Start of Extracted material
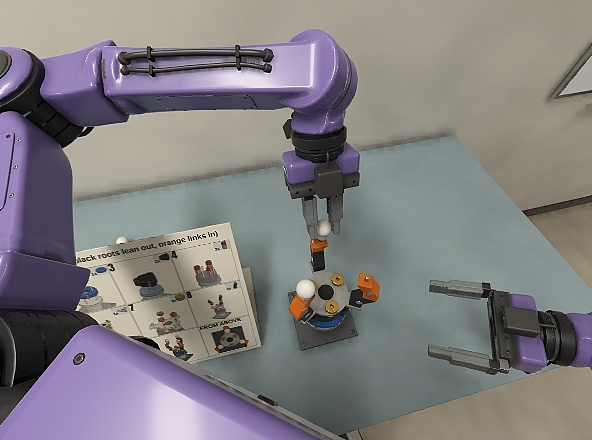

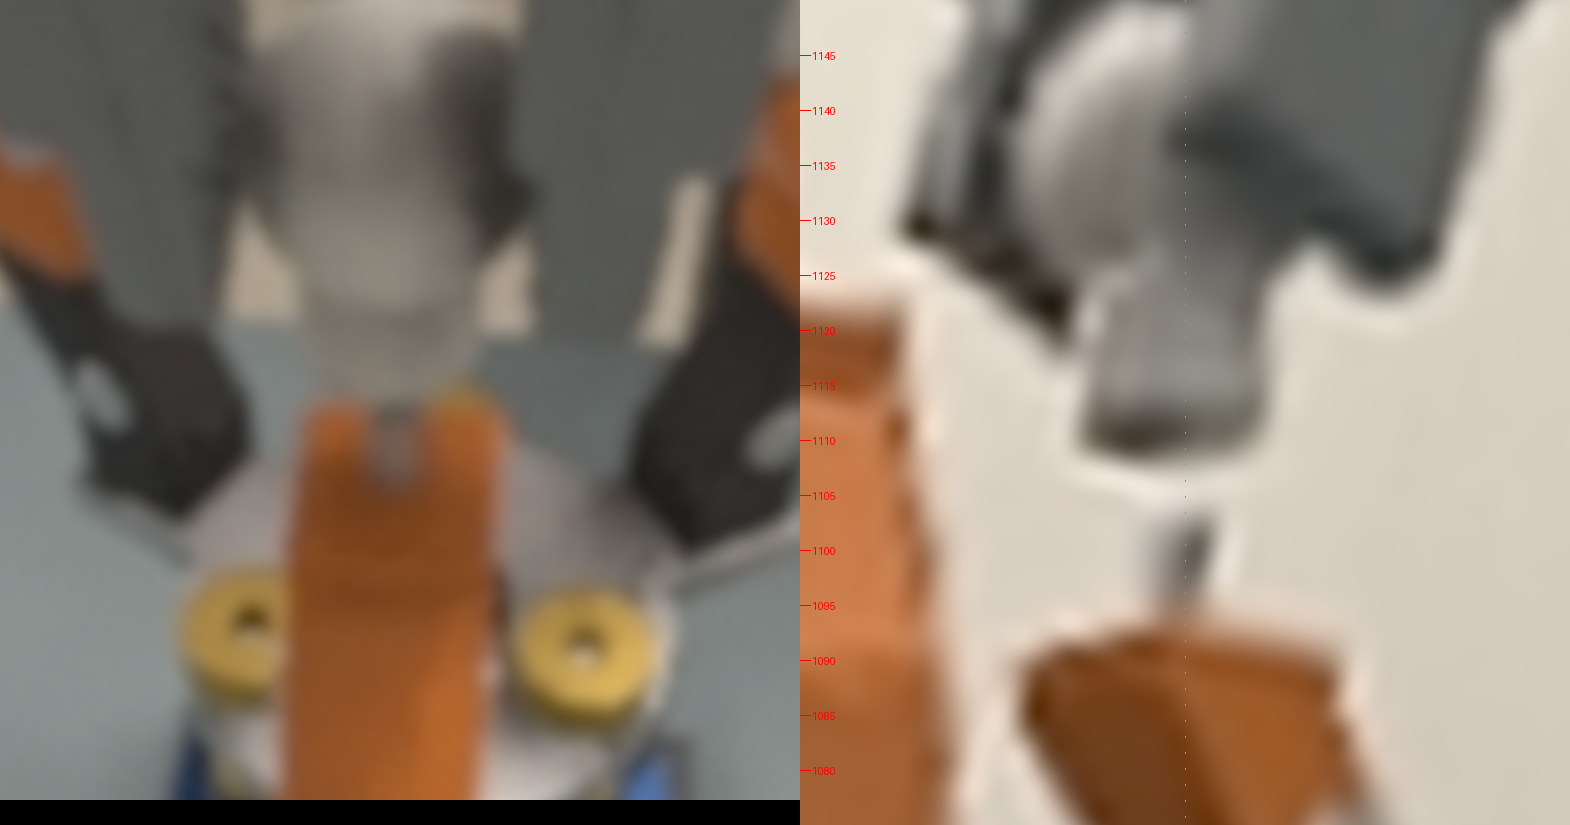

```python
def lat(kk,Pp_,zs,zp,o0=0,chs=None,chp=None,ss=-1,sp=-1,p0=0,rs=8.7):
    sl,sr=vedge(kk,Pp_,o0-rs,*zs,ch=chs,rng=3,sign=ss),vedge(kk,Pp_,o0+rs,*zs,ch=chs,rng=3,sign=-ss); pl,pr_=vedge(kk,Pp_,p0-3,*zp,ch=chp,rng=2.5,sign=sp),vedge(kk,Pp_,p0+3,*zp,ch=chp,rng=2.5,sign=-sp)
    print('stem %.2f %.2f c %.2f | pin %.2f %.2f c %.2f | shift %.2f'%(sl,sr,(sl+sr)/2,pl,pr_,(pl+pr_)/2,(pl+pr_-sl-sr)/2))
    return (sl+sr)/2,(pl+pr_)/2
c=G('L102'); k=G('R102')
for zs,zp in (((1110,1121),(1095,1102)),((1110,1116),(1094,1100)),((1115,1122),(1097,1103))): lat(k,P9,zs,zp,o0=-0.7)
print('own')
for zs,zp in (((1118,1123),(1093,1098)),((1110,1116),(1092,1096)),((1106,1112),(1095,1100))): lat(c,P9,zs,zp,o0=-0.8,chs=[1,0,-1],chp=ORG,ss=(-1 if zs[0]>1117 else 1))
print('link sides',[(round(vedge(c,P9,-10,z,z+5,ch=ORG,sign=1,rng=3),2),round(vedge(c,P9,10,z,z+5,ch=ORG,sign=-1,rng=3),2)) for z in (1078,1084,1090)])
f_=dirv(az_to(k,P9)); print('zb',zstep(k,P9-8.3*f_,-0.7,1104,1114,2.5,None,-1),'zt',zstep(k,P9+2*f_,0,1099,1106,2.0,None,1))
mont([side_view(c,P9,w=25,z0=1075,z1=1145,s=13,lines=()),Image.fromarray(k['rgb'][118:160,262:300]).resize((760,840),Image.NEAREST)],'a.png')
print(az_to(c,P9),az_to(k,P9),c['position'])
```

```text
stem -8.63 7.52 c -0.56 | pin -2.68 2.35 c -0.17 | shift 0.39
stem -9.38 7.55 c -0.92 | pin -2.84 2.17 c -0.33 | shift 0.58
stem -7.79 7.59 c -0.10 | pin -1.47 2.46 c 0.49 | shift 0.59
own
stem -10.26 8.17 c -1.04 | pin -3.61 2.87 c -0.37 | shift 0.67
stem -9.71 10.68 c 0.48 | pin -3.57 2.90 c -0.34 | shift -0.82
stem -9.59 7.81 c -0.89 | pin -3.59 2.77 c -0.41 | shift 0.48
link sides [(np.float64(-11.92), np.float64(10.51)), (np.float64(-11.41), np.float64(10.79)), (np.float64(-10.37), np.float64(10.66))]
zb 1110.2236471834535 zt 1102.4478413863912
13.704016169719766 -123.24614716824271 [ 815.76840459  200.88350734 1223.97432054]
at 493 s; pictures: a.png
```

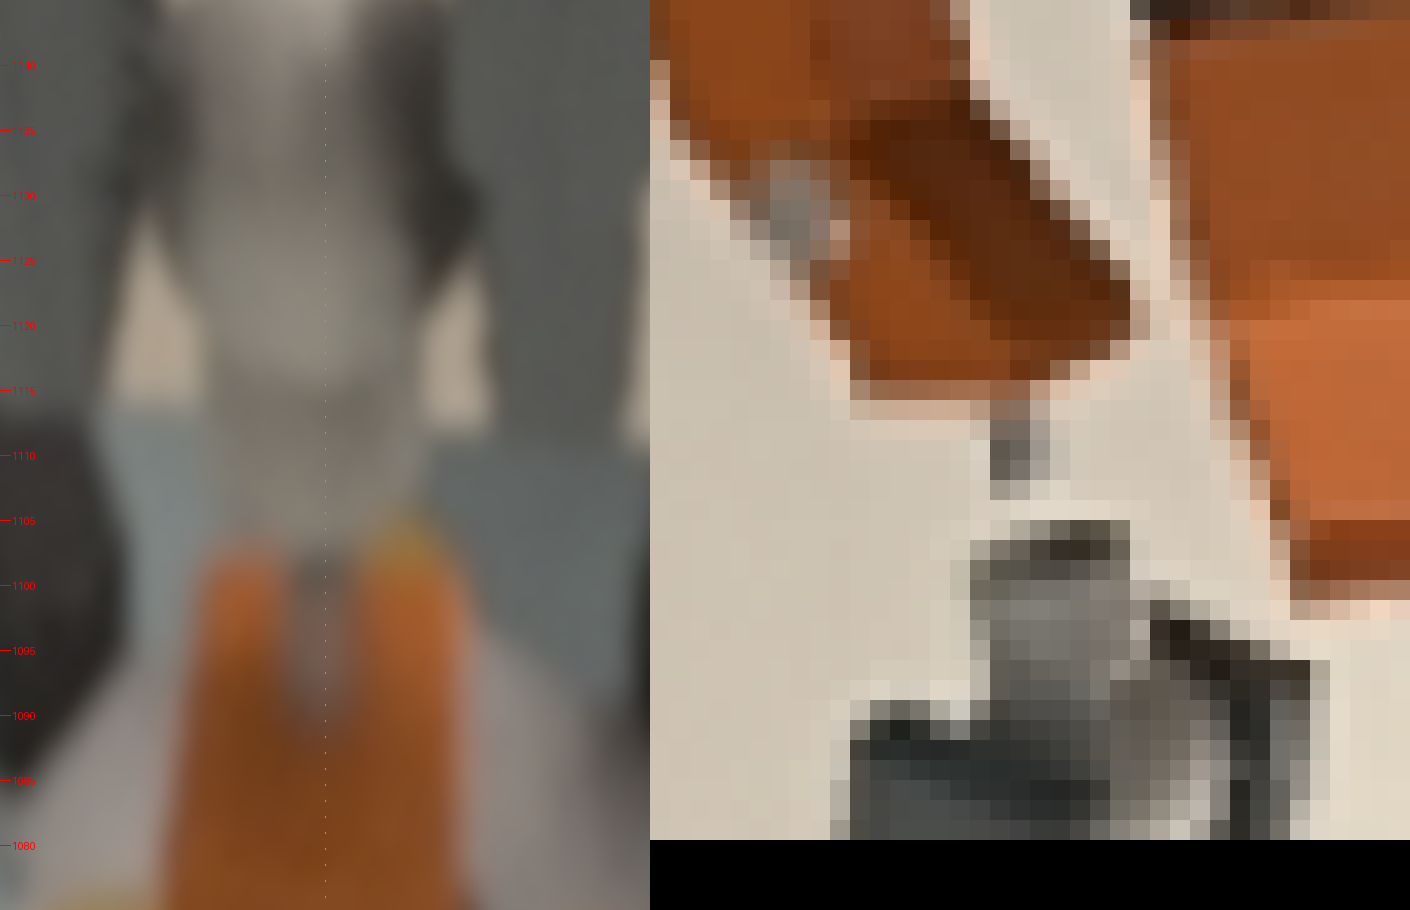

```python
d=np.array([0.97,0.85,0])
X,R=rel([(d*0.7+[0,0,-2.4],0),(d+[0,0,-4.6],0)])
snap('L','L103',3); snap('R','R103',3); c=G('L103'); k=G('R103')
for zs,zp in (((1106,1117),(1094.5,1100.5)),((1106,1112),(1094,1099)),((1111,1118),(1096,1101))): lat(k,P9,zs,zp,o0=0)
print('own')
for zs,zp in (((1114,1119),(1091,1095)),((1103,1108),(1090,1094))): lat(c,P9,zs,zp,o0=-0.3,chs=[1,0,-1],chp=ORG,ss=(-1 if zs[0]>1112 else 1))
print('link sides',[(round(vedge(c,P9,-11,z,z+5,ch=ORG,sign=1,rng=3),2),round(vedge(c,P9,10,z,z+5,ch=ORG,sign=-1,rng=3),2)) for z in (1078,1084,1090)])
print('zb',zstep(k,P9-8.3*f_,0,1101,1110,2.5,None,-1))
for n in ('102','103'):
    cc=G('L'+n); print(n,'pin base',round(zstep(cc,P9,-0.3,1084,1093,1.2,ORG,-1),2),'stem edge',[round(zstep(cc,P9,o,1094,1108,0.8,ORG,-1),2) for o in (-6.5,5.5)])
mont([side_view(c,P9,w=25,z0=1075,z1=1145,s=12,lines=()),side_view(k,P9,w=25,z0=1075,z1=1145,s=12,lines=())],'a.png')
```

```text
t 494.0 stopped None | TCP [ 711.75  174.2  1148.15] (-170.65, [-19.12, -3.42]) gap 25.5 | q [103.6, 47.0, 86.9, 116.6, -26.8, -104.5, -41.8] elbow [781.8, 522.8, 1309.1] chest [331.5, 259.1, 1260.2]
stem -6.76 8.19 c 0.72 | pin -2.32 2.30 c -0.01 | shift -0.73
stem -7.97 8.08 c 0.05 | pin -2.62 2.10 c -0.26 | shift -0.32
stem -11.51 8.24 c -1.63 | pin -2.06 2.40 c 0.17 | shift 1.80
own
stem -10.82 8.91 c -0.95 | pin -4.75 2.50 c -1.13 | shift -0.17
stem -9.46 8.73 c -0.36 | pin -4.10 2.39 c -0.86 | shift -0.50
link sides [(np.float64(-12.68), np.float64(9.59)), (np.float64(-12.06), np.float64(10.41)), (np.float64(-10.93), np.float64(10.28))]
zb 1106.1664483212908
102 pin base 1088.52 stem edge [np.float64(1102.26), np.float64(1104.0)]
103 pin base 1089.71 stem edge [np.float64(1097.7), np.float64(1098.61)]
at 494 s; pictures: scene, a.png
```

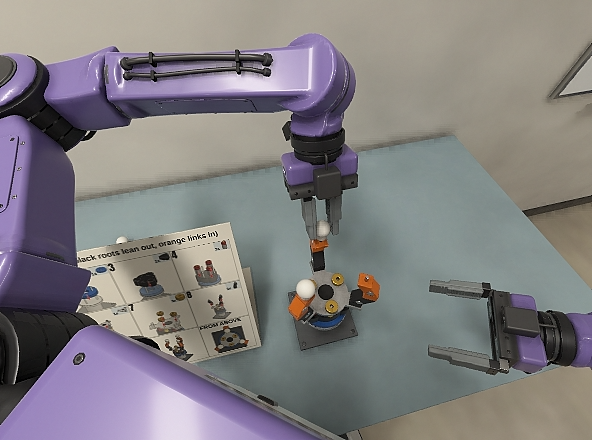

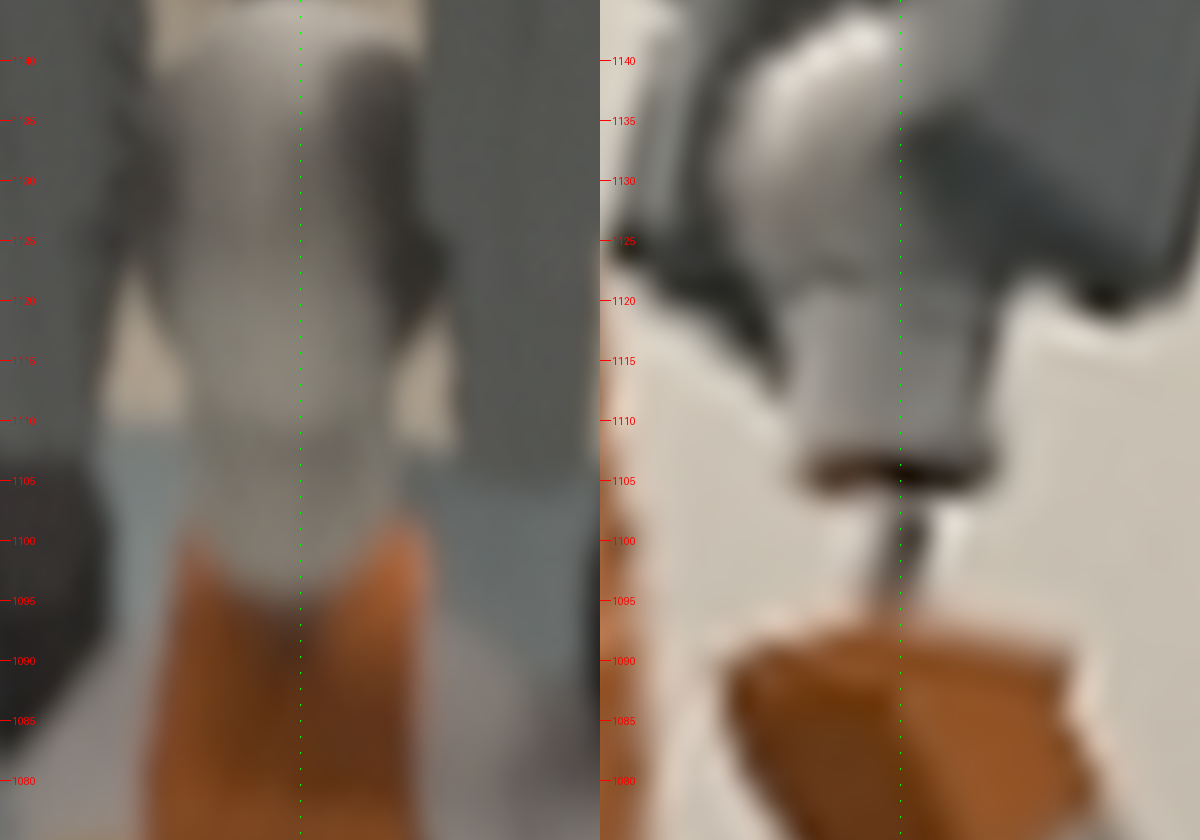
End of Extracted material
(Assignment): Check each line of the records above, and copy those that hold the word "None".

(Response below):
def lat(kk,Pp_,zs,zp,o0=0,chs=None,chp=None,ss=-1,sp=-1,p0=0,rs=8.7):
f_=dirv(az_to(k,P9)); print('zb',zstep(k,P9-8.3*f_,-0.7,1104,1114,2.5,None,-1),'zt',zstep(k,P9+2*f_,0,1099,1106,2.0,None,1))
print('zb',zstep(k,P9-8.3*f_,0,1101,1110,2.5,None,-1))
t 494.0 stopped None | TCP [ 711.75  174.2  1148.15] (-170.65, [-19.12, -3.42]) gap 25.5 | q [103.6, 47.0, 86.9, 116.6, -26.8, -104.5, -41.8] elbow [781.8, 522.8, 1309.1] chest [331.5, 259.1, 1260.2]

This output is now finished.